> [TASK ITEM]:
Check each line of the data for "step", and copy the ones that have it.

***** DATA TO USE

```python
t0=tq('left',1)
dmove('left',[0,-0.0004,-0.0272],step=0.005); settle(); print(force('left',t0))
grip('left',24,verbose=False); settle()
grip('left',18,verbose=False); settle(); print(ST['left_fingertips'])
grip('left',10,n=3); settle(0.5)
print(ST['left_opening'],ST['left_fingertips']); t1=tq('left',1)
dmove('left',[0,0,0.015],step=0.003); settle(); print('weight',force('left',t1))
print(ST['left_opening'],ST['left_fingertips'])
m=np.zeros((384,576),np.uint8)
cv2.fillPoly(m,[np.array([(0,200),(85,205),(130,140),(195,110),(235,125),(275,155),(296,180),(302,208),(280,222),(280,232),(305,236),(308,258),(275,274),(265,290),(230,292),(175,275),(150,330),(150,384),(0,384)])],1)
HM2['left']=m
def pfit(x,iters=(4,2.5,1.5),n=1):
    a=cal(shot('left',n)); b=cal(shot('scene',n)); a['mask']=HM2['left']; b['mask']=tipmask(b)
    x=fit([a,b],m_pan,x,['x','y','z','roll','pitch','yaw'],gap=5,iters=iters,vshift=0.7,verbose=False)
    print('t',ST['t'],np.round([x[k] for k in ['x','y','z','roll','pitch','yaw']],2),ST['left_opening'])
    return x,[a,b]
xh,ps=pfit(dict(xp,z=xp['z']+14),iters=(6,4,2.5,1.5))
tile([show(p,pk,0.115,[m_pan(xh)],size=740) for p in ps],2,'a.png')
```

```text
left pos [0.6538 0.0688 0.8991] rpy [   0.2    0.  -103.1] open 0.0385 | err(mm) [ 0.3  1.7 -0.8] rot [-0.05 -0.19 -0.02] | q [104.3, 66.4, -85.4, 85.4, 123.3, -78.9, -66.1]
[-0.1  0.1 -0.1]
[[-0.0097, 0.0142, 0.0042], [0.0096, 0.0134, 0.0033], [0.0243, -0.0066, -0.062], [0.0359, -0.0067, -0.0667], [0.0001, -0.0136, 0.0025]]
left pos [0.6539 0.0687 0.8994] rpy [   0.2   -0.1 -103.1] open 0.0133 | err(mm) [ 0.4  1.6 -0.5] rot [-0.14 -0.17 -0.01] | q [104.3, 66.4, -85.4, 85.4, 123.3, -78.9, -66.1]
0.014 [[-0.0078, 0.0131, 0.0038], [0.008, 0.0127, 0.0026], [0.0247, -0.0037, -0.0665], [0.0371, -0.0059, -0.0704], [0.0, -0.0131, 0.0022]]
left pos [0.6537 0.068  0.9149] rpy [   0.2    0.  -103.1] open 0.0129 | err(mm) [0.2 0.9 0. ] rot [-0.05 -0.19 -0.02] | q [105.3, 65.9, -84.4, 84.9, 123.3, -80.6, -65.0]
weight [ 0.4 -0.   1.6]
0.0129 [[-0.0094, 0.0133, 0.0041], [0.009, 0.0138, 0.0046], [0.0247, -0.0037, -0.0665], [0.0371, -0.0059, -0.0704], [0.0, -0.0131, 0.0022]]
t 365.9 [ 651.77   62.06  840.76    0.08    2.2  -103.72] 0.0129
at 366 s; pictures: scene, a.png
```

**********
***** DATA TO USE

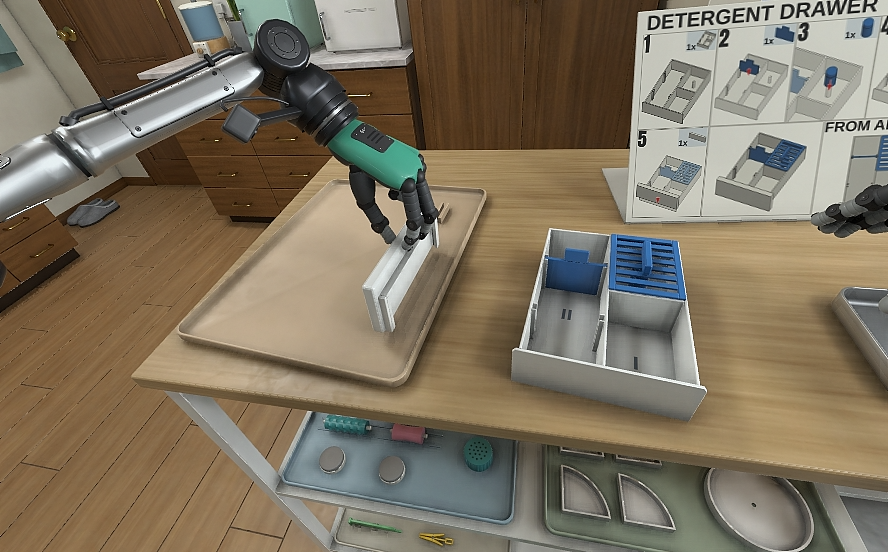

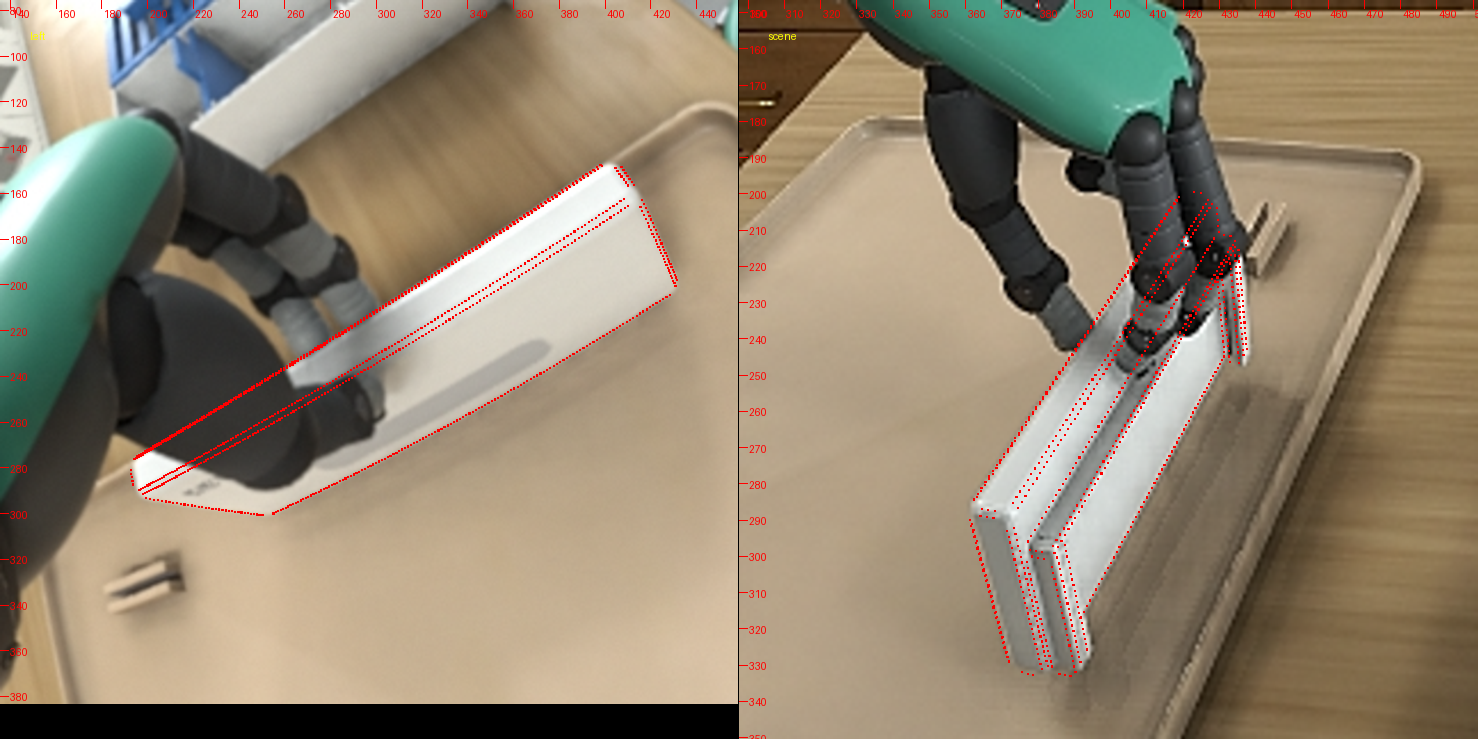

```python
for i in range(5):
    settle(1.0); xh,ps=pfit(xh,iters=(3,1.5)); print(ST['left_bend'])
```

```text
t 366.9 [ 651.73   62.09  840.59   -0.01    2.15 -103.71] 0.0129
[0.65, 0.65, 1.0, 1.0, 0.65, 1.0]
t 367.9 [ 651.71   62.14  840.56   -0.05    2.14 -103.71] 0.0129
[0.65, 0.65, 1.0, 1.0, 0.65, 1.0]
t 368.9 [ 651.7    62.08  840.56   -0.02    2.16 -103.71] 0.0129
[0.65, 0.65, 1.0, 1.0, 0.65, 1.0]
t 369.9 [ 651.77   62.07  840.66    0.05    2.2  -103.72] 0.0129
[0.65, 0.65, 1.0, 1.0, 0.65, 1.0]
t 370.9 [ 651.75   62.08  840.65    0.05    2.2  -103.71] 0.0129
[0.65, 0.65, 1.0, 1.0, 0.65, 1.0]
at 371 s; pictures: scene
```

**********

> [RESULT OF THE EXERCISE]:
dmove('left',[0,-0.0004,-0.0272],step=0.005); settle(); print(force('left',t0))
dmove('left',[0,0,0.015],step=0.003); settle(); print('weight',force('left',t1))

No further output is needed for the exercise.